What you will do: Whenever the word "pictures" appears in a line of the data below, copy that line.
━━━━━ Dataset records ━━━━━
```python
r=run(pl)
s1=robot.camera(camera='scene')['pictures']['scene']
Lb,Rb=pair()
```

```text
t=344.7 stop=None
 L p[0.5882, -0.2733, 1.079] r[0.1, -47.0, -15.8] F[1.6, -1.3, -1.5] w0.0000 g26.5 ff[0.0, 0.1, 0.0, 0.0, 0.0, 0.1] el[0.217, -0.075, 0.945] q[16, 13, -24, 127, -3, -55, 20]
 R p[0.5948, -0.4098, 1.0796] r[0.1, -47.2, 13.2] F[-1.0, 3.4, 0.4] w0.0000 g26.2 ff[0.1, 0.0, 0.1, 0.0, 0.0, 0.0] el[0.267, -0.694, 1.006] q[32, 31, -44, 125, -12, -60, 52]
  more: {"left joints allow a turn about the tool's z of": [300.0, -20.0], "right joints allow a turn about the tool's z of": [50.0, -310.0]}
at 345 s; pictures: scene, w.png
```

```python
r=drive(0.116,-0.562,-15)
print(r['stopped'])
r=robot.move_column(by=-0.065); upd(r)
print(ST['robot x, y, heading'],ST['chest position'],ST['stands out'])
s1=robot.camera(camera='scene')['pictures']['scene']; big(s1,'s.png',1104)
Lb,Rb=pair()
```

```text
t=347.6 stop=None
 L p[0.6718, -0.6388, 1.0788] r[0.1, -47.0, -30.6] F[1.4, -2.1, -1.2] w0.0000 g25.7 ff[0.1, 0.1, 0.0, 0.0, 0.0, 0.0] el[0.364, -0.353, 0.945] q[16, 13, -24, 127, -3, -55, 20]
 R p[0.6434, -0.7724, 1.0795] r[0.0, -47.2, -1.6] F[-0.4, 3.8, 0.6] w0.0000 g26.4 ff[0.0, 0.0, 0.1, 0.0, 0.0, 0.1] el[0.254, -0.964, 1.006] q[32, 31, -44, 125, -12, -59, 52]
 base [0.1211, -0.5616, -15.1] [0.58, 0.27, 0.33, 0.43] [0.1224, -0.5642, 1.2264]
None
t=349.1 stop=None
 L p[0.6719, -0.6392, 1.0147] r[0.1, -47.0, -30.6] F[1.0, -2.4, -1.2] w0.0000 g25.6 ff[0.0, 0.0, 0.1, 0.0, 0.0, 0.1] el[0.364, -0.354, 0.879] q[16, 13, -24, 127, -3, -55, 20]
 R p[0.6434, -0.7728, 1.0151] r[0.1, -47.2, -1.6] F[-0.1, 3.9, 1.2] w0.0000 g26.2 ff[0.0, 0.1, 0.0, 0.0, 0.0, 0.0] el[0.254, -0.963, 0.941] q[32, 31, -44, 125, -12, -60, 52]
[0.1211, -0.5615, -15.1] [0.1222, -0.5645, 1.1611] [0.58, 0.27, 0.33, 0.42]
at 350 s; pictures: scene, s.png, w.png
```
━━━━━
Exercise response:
s1=robot.camera(camera='scene')['pictures']['scene']
at 345 s; pictures: scene, w.png
s1=robot.camera(camera='scene')['pictures']['scene']; big(s1,'s.png',1104)
at 350 s; pictures: scene, s.png, w.png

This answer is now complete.